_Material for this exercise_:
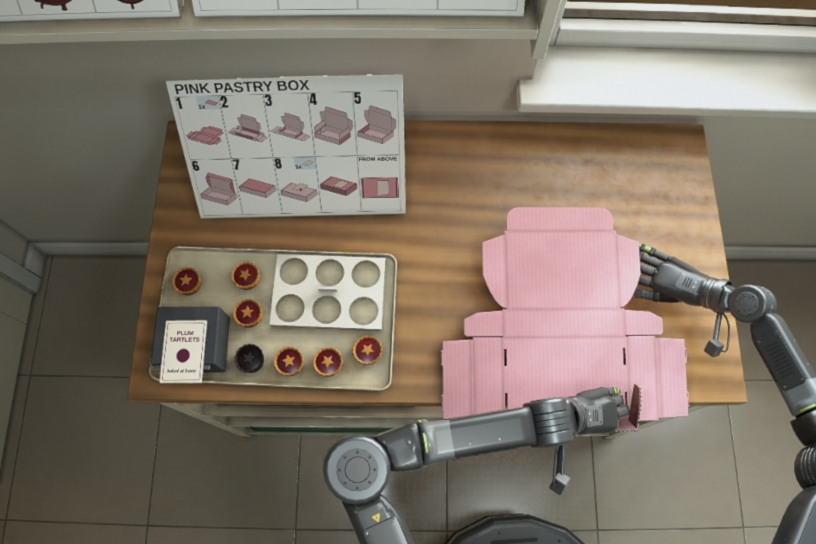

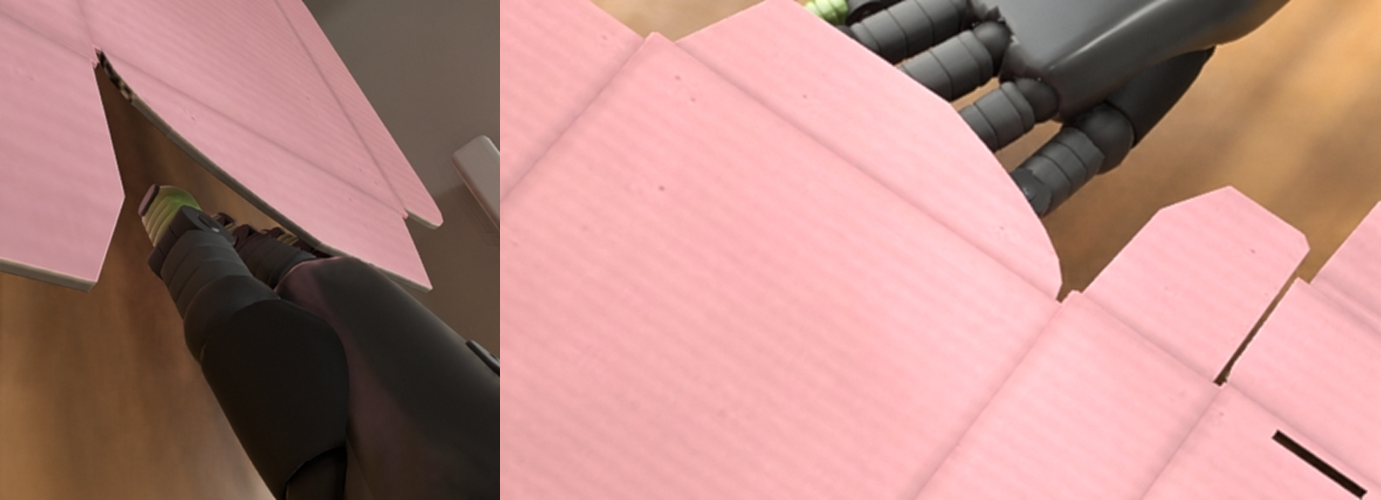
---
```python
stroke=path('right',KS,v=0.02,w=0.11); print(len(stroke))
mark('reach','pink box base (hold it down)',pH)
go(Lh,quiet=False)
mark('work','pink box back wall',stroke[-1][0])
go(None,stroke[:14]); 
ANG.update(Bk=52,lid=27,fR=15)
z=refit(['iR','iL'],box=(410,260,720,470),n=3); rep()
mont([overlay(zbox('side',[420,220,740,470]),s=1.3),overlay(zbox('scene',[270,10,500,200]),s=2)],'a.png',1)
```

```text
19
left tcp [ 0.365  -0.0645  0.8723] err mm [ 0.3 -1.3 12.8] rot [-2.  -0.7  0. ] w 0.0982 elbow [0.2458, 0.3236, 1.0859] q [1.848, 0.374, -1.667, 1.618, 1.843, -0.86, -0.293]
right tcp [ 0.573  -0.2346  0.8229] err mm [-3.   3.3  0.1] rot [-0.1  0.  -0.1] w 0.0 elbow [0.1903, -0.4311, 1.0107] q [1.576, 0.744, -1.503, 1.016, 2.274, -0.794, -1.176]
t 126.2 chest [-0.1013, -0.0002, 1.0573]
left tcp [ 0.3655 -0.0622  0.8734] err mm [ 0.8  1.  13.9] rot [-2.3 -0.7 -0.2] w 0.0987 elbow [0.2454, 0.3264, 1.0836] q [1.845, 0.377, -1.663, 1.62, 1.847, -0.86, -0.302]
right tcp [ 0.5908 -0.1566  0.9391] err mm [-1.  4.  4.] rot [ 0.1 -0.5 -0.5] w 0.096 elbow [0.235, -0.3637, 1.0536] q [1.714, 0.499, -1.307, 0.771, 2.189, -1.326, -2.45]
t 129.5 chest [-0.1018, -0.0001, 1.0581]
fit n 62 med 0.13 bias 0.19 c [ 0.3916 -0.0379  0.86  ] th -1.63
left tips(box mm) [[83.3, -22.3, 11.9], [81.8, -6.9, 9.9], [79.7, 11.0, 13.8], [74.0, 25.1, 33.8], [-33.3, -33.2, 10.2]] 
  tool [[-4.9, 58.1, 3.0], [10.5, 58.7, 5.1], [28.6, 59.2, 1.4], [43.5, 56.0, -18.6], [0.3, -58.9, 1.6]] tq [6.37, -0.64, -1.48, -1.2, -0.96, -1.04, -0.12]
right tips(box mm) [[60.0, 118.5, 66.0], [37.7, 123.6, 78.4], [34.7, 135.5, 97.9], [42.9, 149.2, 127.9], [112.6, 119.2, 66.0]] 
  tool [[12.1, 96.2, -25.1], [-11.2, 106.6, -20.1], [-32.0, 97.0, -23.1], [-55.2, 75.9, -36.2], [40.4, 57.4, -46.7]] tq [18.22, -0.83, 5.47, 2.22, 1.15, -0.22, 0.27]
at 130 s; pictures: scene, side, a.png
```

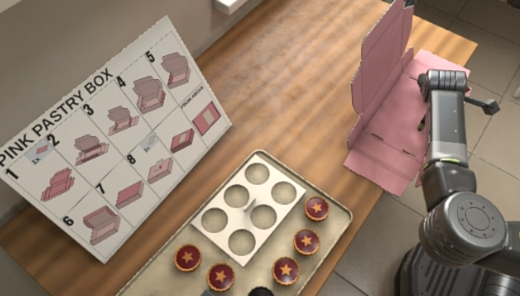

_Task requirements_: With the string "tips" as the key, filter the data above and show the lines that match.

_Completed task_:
left tips(box mm) [[83.3, -22.3, 11.9], [81.8, -6.9, 9.9], [79.7, 11.0, 13.8], [74.0, 25.1, 33.8], [-33.3, -33.2, 10.2]] 
right tips(box mm) [[60.0, 118.5, 66.0], [37.7, 123.6, 78.4], [34.7, 135.5, 97.9], [42.9, 149.2, 127.9], [112.6, 119.2, 66.0]] 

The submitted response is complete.